17/Aug/2026
A FriGol registrou receita líquida recorde de R$ 1,55 bilhão no segundo trimestre de 2026, alta de 57,6% ante igual período do ano passado, mas viu o lucro líquido despencar 97,5%, para R$ 2,2 milhões. A rentabilidade foi pressionada pela valorização do gado bovino, em um cenário de menor oferta de animais no mercado brasileiro. O Ebitda recuou 65,7%, para R$ 52,9 milhões, com margem de 3,4%, ante 15,7% um ano antes. O custo dos produtos vendidos alcançou R$ 1,396 bilhão no trimestre, equivalente a 90% da receita líquida, ante 83,5% no segundo trimestre de 2025. Segundo as demonstrações financeiras, a pressão veio principalmente da elevação do preço médio de aquisição do gado, além dos efeitos do início das operações das unidades industriais em Rondônia, ainda em fase de maturação operacional. Entre dezembro de 2025 e junho de 2026, o aumento do custo do gado foi influenciado, entre outros fatores, pelo sistema de cotas de exportação para a China, que elevou a competição pela compra de animais habilitados, pela valorização dos animais de reposição e pelos primeiros sinais de inversão do ciclo pecuário, avaliou a companhia.
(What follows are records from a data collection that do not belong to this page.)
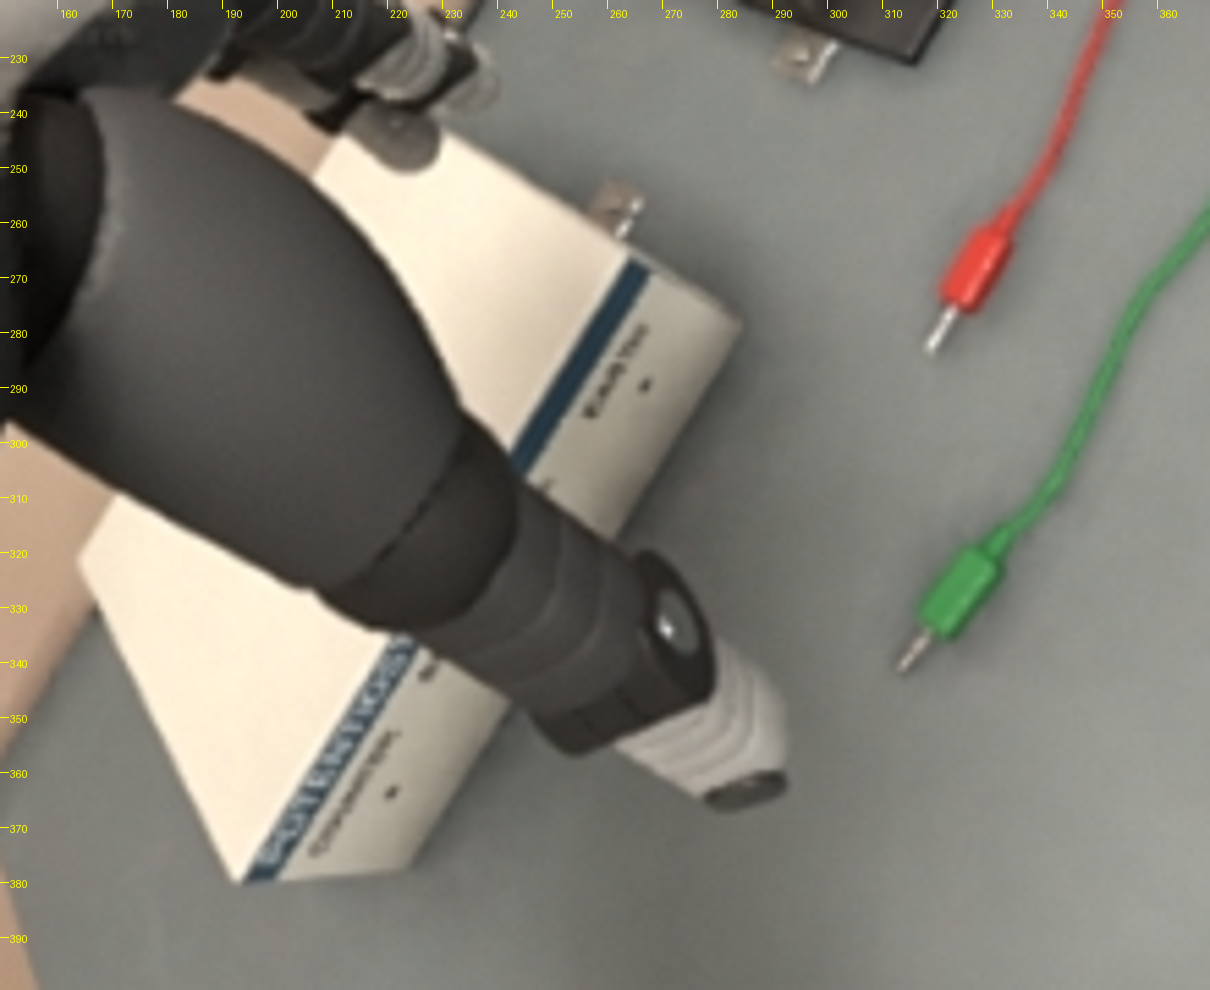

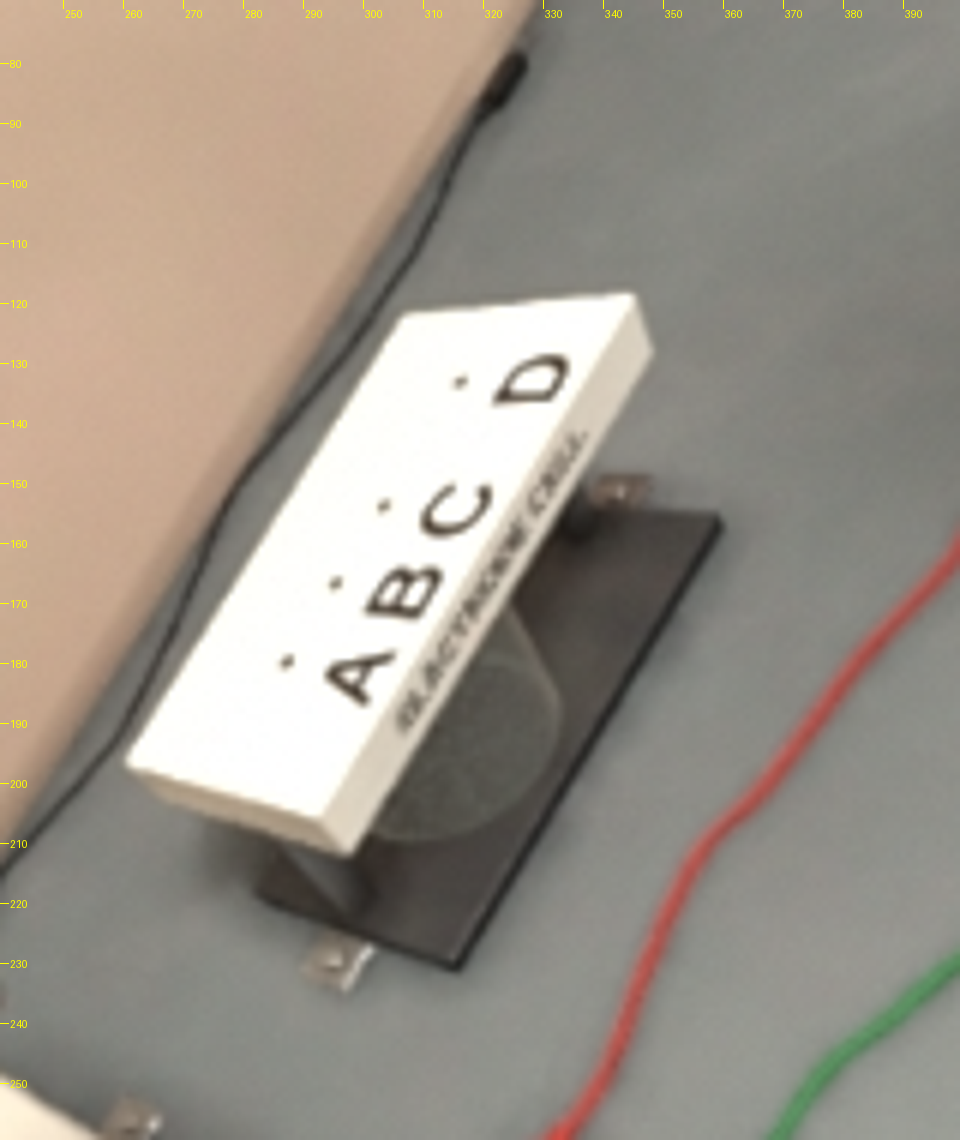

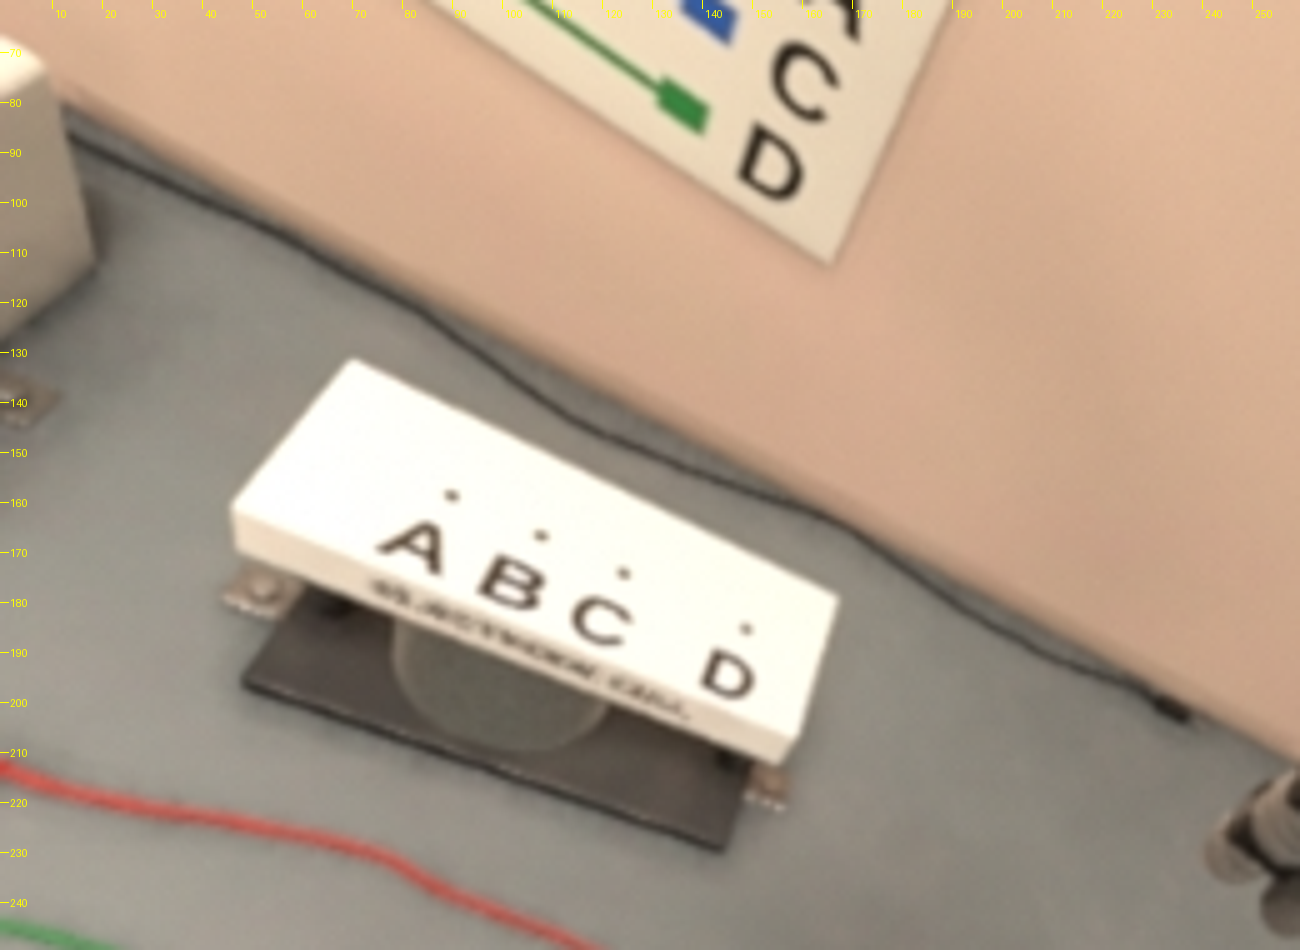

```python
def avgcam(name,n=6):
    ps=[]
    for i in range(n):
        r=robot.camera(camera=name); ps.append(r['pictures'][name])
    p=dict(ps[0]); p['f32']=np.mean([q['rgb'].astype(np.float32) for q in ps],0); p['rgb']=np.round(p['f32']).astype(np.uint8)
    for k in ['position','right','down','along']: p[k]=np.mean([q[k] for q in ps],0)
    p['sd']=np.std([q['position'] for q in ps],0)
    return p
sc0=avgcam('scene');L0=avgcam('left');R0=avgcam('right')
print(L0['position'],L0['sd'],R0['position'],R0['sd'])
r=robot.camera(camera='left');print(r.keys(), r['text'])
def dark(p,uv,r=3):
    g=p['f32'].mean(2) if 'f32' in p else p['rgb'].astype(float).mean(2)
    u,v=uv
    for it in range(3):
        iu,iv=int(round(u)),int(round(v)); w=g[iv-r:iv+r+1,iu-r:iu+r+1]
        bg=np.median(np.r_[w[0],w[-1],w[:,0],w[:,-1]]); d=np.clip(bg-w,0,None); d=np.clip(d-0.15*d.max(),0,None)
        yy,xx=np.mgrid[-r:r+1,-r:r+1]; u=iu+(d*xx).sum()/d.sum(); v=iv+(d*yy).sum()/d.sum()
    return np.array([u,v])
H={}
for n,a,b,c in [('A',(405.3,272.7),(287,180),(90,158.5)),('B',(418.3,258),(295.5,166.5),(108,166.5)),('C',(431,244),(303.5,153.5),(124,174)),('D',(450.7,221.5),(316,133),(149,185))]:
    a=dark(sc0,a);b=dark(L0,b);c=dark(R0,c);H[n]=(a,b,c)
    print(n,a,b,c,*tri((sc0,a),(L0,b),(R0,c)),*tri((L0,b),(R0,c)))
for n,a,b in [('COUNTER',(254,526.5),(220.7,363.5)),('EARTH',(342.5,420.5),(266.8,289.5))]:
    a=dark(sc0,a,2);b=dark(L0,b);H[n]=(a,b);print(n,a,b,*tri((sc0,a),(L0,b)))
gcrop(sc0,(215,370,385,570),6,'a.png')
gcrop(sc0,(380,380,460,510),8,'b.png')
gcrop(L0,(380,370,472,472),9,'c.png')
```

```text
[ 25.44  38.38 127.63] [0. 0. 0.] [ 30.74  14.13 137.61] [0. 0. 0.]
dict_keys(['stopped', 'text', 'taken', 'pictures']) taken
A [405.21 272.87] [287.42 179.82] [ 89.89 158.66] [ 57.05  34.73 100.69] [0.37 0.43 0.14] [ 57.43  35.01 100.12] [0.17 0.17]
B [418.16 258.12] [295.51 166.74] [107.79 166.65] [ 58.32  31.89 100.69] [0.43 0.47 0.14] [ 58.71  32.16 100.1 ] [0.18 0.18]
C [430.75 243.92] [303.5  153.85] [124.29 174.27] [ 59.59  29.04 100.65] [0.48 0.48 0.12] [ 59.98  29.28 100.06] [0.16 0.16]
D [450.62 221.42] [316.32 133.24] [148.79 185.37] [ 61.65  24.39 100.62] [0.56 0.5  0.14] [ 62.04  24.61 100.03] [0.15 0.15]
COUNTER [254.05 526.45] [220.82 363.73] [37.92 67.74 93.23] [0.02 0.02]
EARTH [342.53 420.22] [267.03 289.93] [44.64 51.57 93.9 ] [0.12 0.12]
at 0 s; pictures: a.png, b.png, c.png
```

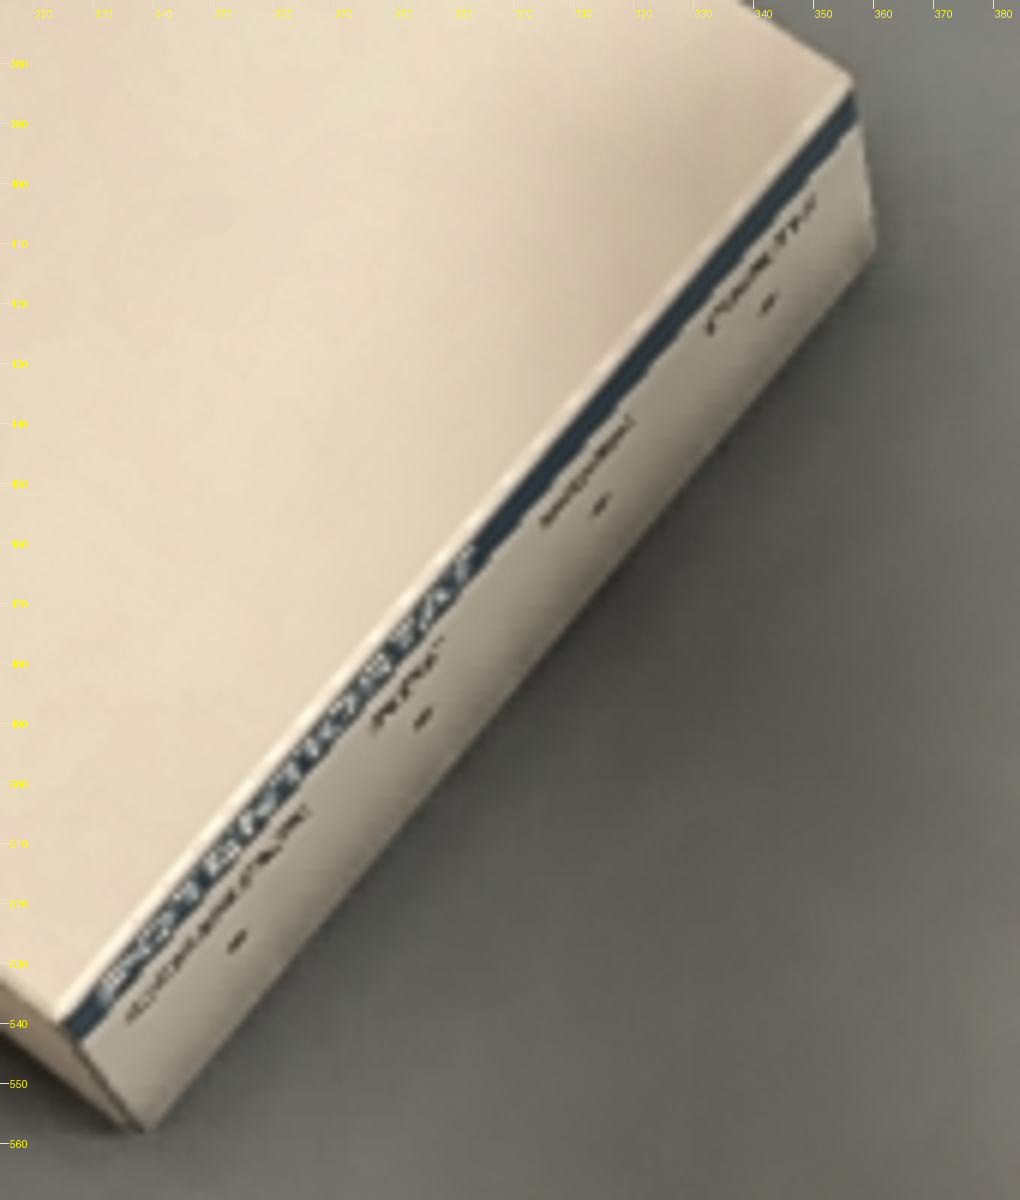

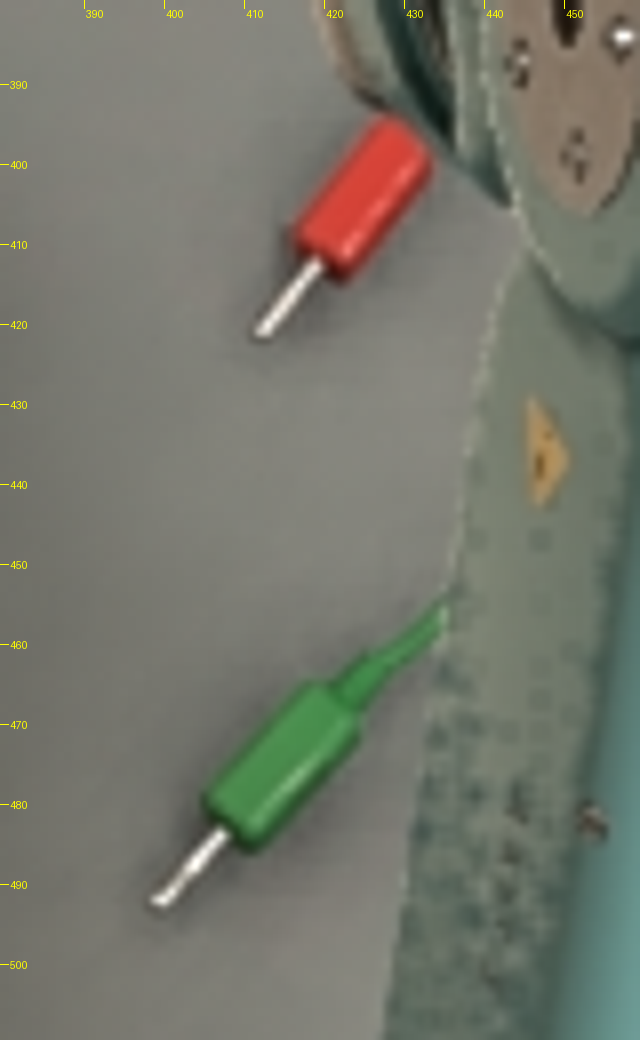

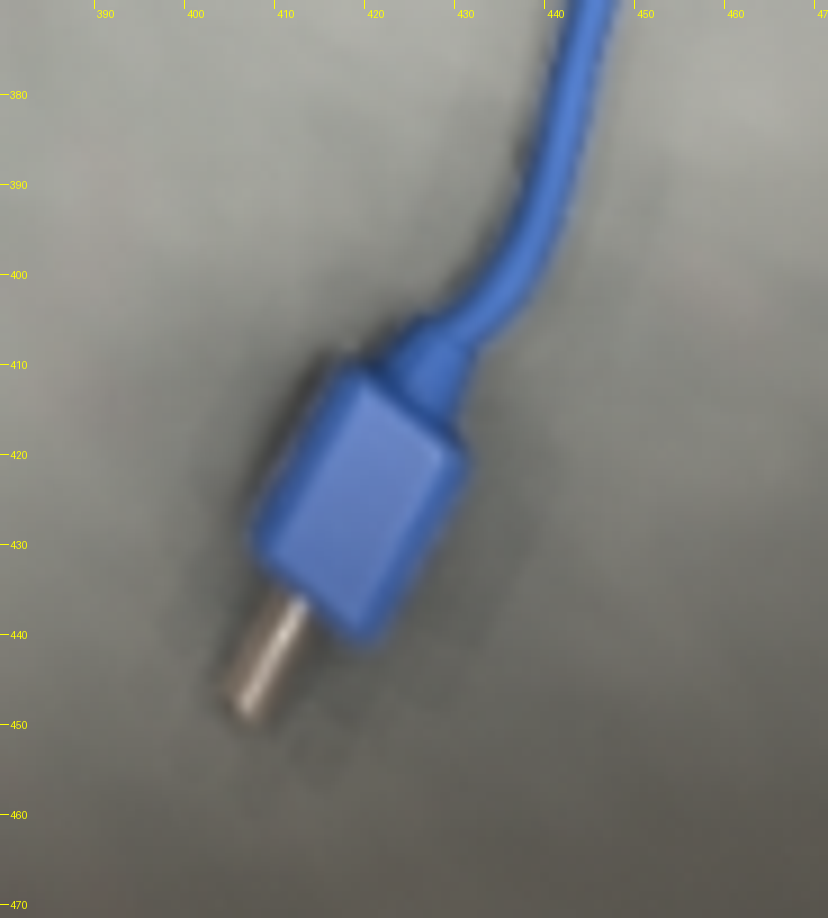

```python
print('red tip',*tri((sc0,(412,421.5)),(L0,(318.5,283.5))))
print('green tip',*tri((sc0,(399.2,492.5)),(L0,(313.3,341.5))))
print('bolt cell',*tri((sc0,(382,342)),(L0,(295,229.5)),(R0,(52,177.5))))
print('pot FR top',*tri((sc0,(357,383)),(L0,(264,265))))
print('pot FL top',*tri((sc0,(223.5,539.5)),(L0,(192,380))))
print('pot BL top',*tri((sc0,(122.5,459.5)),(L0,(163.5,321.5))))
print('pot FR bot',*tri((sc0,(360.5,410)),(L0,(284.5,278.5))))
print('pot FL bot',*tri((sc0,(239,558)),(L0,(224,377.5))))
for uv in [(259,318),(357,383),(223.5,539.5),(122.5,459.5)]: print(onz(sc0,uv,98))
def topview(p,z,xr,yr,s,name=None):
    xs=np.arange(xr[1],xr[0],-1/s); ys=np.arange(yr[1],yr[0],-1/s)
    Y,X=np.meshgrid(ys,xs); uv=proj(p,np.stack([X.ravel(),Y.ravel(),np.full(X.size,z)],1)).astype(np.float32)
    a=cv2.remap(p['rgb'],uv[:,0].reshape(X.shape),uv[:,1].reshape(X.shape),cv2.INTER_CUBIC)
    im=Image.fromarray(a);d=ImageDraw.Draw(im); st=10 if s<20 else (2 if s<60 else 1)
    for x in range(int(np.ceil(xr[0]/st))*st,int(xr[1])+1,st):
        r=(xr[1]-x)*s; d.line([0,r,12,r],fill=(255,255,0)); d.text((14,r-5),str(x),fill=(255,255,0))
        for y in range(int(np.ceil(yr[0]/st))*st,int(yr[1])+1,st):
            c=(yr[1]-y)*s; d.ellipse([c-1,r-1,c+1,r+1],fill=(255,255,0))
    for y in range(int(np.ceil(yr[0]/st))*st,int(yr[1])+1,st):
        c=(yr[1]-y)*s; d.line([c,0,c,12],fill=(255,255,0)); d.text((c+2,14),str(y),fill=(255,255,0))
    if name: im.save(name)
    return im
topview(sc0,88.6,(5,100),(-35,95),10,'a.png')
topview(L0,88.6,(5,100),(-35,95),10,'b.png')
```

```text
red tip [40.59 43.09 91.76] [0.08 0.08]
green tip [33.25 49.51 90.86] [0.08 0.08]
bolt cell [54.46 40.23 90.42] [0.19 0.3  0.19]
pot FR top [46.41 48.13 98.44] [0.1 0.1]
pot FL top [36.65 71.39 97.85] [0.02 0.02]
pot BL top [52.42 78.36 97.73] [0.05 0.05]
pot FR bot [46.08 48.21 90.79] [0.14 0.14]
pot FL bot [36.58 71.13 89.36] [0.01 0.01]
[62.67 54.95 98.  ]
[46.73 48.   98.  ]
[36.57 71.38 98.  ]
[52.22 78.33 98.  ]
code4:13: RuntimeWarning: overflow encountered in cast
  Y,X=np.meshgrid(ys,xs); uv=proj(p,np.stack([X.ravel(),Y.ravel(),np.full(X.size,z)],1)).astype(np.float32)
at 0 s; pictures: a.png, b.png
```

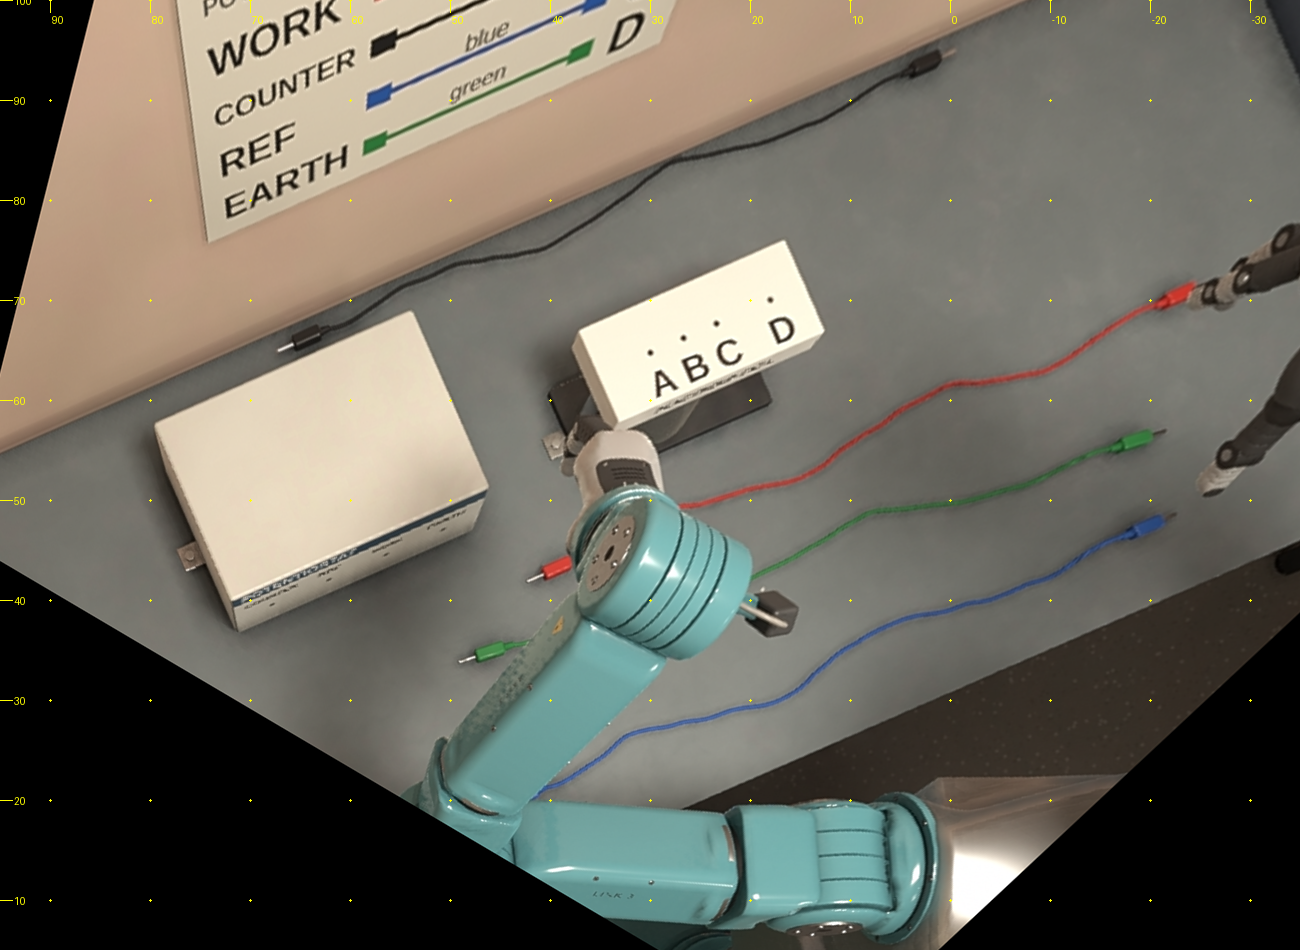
O CEO da FriGol, Luciano Pascon, afirmou que a empresa conseguiu capturar a valorização dos preços no mercado chinês e ampliar a receita no mercado doméstico. "A receita foi impulsionada pela alta dos preços no mercado chinês, e buscamos aproveitar da melhor forma possível a cota estabelecida pelo país", disse. Segundo ele, a receita no mercado interno cresceu 70% no trimestre, apesar de um cenário de consumo e preços estáveis, com foco em produtos de maior valor agregado e expansão para novos mercados, como Rondônia, Acre, Amazonas e Roraima. As exportações responderam por 52,4% da receita bruta da FriGol no segundo trimestre, enquanto o mercado interno ficou com 47,6%. A receita bruta externa cresceu 45,6%, para R$ 847,6 milhões, impulsionada principalmente pelo aumento dos volumes embarcados, pela expansão da capacidade produtiva após o início das operações em Rondônia, pela ampliação da carteira de clientes e pela abertura de novos mercados, incluindo os Estados Unidos. A companhia informou que o crescimento dos volumes compensou as limitações impostas pelas cotas de exportação para a China e a pressão sobre os preços internacionais das commodities.
A China continuou como principal destino das exportações, respondendo por 75,5% da receita externa. O Chile apareceu pela primeira vez como segundo principal mercado, com 5%. Somadas as vendas para outros países das Américas, incluindo Estados Unidos e Canadá, as exportações para a região cresceram 815% na comparação anual. No Sudeste Asiático, que inclui destinos como Indonésia e Filipinas, o avanço foi de 37%. Apesar da pressão sobre as margens, a FriGol elevou o abate em 45,9%, para 225.527 bovinos no trimestre, e as vendas de bovinos e subprodutos avançaram 47%, para 85.579 toneladas. O aumento do abate foi favorecido pela parceria para prestação de serviços de industrialização em três plantas de Rondônia, duas em Ji-Paraná e uma em Rolim de Moura. Para o CFO, Carlos Corrêa, a queda da rentabilidade está relacionada a um movimento que atinge todo o setor. "Houve impacto na rentabilidade decorrente do ciclo pecuário, um movimento que afeta todo o setor e não é específico da FriGol", afirmou.
Segundo ele, a companhia avançou em medidas de eficiência operacional e está concluindo a integração das plantas de Rondônia, com expectativa de capturar sinergias e reduzir custos e despesas fixas nos próximos períodos. No mercado doméstico, a estratégia de maior valor agregado também ganhou espaço. As linhas Chef, Angus, BBQ Secrets e Açougue Completo tiveram aumento de 20% no volume vendido. A empresa inaugurou cinco lojas do Açougue Completo em São Paulo e duas unidades do Açougue FriGol em Porto Velho, sendo três das novas lojas abertas em parceria com grandes atacarejos. A FriGol terminou o trimestre com caixa de R$ 468,6 milhões, alta de 126,6% em relação a um ano antes. A dívida líquida ficou em R$ 552,8 milhões e a alavancagem, em 2,2 vezes a dívida líquida sobre o Ebitda dos últimos 12 meses. A dívida bruta alcançou R$ 1,02 bilhão. No primeiro semestre, a receita líquida somou R$ 2,55 bilhões, crescimento de 30,4% sobre os primeiros seis meses de 2025. O lucro líquido acumulado foi de R$ 13,3 milhões, ante R$ 87,6 milhões um ano antes. Fonte: Broadcast Agro. Adaptado por Cogo Inteligência em Agronegócio.